Day 6-Shyness

Shyness: the awkwardness  or apprehension some people feel when approaching or being approached by other people. I have been shy through most of my school years. Interesting point on many dimensions within myself. Part of the shyness has to do with my self image of my looks in particular my relationship with my ears. Which. If I’m honest I don’t really like.  I don’t want my ears to look different. But that’s the reality. I think this has a lot to do with my shyness and not wanting to be seen. For fear others will bring attention to it and even tease,bully, or verbally abuse me.
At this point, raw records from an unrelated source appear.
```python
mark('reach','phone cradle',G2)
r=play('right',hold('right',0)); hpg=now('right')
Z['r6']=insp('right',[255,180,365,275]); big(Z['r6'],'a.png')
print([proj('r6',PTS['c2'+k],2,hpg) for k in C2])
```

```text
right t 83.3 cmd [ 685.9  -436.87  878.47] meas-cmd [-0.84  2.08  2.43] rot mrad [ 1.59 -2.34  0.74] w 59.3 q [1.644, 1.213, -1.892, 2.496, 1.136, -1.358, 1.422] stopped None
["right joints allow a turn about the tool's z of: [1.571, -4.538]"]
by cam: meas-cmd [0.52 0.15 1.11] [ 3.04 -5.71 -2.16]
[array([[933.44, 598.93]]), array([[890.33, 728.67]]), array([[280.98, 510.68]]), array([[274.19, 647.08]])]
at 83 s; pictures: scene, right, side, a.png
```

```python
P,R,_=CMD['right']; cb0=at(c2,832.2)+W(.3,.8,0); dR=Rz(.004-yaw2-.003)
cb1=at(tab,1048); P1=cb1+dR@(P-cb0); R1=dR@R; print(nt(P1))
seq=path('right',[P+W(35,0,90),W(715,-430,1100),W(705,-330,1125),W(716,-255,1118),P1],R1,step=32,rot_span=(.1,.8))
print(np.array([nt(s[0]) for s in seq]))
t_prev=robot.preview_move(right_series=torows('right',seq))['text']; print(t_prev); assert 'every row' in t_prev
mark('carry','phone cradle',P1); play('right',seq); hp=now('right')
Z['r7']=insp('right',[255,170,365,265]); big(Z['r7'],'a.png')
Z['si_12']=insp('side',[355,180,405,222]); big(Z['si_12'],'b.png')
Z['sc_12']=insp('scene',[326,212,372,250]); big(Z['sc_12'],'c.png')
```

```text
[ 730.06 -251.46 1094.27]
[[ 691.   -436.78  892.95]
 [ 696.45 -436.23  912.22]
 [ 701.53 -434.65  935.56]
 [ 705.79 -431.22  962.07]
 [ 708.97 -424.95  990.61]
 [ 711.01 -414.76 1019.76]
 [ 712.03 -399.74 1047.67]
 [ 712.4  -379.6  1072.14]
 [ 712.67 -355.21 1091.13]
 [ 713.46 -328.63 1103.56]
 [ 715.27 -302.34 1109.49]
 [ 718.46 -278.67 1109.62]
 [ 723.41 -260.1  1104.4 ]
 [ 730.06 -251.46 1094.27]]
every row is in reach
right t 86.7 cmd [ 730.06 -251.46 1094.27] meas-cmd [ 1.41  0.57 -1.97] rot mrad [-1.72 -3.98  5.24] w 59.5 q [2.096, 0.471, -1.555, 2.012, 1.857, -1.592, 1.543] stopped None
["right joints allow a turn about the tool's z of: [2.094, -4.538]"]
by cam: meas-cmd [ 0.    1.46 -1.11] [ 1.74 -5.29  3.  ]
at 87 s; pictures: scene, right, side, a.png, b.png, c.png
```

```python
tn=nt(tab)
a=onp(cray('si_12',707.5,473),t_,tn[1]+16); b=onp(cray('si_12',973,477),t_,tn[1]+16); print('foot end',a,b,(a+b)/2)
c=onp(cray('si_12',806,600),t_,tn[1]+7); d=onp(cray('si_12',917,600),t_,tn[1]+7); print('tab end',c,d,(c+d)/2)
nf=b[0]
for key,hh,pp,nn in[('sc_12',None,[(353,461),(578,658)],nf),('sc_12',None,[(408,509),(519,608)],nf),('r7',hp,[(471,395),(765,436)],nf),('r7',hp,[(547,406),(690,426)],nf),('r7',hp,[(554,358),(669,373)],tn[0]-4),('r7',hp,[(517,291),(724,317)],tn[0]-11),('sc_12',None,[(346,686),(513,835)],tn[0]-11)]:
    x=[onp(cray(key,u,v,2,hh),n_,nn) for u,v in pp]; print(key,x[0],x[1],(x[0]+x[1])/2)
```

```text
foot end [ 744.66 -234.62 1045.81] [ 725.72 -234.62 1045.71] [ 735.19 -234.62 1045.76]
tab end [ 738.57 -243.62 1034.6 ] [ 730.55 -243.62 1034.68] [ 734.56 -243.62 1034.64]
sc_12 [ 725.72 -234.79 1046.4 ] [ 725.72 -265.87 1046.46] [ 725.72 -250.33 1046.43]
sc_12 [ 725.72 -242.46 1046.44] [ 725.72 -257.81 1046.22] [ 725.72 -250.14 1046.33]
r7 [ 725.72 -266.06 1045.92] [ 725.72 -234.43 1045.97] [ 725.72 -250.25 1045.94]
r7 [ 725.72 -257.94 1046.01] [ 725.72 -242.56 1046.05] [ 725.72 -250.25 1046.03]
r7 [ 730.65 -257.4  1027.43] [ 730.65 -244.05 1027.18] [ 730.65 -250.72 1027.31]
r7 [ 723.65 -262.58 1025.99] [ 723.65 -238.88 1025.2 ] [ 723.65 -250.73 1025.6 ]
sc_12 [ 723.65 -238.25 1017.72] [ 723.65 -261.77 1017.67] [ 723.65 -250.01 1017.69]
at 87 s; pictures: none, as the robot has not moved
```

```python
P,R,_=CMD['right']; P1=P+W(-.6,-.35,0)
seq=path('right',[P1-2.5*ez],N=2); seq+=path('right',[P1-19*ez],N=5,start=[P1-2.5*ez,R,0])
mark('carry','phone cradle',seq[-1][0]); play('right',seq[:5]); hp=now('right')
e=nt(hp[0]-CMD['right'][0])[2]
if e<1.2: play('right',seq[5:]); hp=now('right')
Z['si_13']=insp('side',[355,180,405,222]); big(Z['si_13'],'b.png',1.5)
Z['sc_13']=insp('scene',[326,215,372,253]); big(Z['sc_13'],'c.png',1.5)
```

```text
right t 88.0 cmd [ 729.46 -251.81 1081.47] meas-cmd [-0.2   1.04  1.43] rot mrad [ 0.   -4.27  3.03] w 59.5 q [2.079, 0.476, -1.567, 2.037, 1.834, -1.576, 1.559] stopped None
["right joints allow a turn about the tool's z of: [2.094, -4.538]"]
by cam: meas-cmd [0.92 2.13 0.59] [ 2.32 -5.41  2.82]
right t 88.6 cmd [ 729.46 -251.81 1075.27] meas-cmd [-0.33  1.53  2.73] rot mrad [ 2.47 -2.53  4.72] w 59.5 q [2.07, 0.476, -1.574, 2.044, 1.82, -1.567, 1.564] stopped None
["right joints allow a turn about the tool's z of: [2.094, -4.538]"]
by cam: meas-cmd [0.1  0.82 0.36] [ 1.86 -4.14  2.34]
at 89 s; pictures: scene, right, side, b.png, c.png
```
It’s a tough point for me to look at and talk about..But even tougher to hold in. Of course this is only one aspect of my shyness. And others my whole life asking me about my ears probably contributed to extreme judgement and self consciousness where i shut down in front of strangers.

I forgive myself for accepting and allowing myself to allow others to identify me as shy and introverted. When in reality that was only a mask or what they saw.

I forgive myself for accepting and allowing myself to fear meeting new women

I forgive myself for accepting and allowing myself to fear my job,living, and financial situation isnt the best which hesitates me from meeting women and believing i could be a potential partner

I forgive myself for accepting and allowing myself to not like my ears

I forgive myself for accepting and allowing myself to not love my ears

I forgive myself for accepting and allowing myself to hold in anger that my parents didn’t have doctor put cotton swabs behind my ears after birth to help shape my ears normally

I forgive myself for accepting and allowing myself to feel like an outsider because my ears are different.

I forgive myself for accepting and allowing myself to think that my ears are the reason i don’t have a partner.

I forgive myself for accepting and allowing myself to think to people who are self conscious about petty things on there face “what are you complaining for?”

I forgive myself for accepting and allowing myself to judge my ears as my worthiness where if i had normal ears i would be more worthy

I forgive myself for accepting and allowing myself to compare my ears to others and equate my ears with penis size.

I forgive myself for accepting and allowing myself to focus so much on my appearance and not who i am deep down inside.

I forgive myself for accepting and allowing myself to be afraid to face people look them in the face. and for them to see me.

I forgive myself for accepting and allowing myself to think others are talking about my ears behind my back

I forgive myself for accepting and allowing myself when i was a teenager to be pissed off at my “friend” and a women for when i drove them around to laugh about my ears behind my back. My friend encouraged me to confront him. Which i did but it was more of a wanting to fight approach.

I forgive myself for accepting and allowing myself to think im ugly because of my ears. When if im honest with myself i don’t mind the way i look other than my ears.

I forgive myself for accepting and allowing myself to both want and fear attention.

I forgive myself for accepting and allowing myself to hold in the pain and rage of being teased about my ears…something i can’t change or have control over.

I forgive myself for accepting and allowing myself to cut myself short because of my ears. WHen in reality i am capable of doing anything that i want or that other people do.

 

When and as i see myself going into self consciousness and anger toward people who have created hurt in my cellular memory about my ears i stop and breathe

I realize there is NOTHING i can do about my ears…but embrace them or run away from them. I don’t have the funds to do plastic surgery.

I commit myself to heal my wounded-ness of  being teased about my appearance.